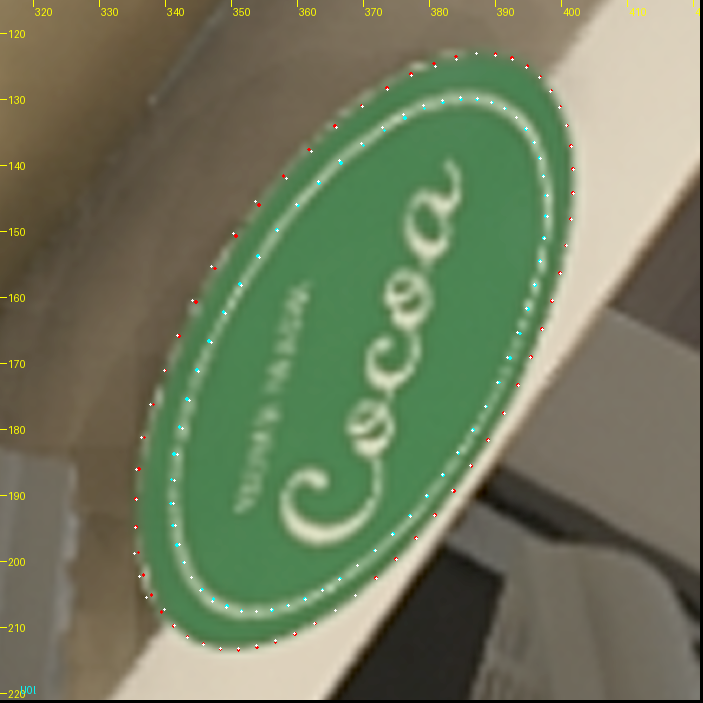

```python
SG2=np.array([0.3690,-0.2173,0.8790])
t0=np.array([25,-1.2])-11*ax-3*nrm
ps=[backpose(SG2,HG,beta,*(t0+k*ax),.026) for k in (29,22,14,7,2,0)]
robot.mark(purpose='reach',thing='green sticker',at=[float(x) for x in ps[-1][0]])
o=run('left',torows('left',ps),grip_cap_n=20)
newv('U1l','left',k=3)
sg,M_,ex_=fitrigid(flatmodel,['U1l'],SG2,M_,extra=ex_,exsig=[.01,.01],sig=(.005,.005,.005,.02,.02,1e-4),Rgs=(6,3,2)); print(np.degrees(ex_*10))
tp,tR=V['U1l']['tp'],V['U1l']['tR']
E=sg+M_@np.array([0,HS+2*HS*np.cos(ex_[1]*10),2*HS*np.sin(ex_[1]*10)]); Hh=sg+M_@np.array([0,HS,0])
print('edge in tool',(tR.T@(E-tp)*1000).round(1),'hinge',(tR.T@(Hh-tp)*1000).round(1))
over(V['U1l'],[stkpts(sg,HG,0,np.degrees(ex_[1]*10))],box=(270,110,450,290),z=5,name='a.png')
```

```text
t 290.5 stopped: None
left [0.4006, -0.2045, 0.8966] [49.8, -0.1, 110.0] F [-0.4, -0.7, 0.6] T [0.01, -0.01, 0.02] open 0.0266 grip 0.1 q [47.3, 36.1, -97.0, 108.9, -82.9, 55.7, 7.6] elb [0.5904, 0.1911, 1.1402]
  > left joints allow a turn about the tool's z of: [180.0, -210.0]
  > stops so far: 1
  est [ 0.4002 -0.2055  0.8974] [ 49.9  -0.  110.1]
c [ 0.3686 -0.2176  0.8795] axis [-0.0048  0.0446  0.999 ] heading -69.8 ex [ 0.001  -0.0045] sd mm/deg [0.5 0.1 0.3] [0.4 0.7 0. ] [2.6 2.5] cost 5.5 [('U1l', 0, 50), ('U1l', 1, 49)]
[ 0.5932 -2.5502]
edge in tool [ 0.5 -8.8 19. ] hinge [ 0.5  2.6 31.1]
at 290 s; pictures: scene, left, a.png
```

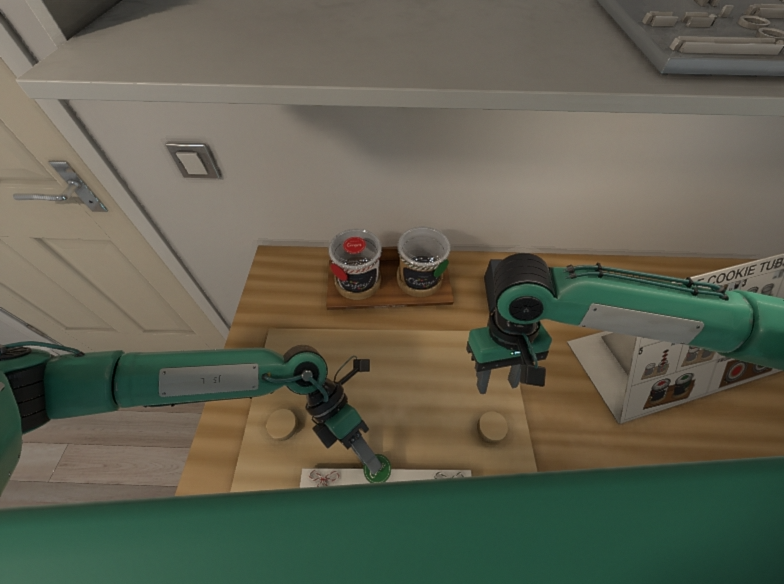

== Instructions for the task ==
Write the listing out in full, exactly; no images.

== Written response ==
```python
SG2=np.array([0.3690,-0.2173,0.8790])
t0=np.array([25,-1.2])-11*ax-3*nrm
ps=[backpose(SG2,HG,beta,*(t0+k*ax),.026) for k in (29,22,14,7,2,0)]
robot.mark(purpose='reach',thing='green sticker',at=[float(x) for x in ps[-1][0]])
o=run('left',torows('left',ps),grip_cap_n=20)
newv('U1l','left',k=3)
sg,M_,ex_=fitrigid(flatmodel,['U1l'],SG2,M_,extra=ex_,exsig=[.01,.01],sig=(.005,.005,.005,.02,.02,1e-4),Rgs=(6,3,2)); print(np.degrees(ex_*10))
tp,tR=V['U1l']['tp'],V['U1l']['tR']
E=sg+M_@np.array([0,HS+2*HS*np.cos(ex_[1]*10),2*HS*np.sin(ex_[1]*10)]); Hh=sg+M_@np.array([0,HS,0])
print('edge in tool',(tR.T@(E-tp)*1000).round(1),'hinge',(tR.T@(Hh-tp)*1000).round(1))
over(V['U1l'],[stkpts(sg,HG,0,np.degrees(ex_[1]*10))],box=(270,110,450,290),z=5,name='a.png')
```

```text
t 290.5 stopped: None
left [0.4006, -0.2045, 0.8966] [49.8, -0.1, 110.0] F [-0.4, -0.7, 0.6] T [0.01, -0.01, 0.02] open 0.0266 grip 0.1 q [47.3, 36.1, -97.0, 108.9, -82.9, 55.7, 7.6] elb [0.5904, 0.1911, 1.1402]
  > left joints allow a turn about the tool's z of: [180.0, -210.0]
  > stops so far: 1
  est [ 0.4002 -0.2055  0.8974] [ 49.9  -0.  110.1]
c [ 0.3686 -0.2176  0.8795] axis [-0.0048  0.0446  0.999 ] heading -69.8 ex [ 0.001  -0.0045] sd mm/deg [0.5 0.1 0.3] [0.4 0.7 0. ] [2.6 2.5] cost 5.5 [('U1l', 0, 50), ('U1l', 1, 49)]
[ 0.5932 -2.5502]
edge in tool [ 0.5 -8.8 19. ] hinge [ 0.5  2.6 31.1]
at 290 s; pictures: scene, left, a.png
```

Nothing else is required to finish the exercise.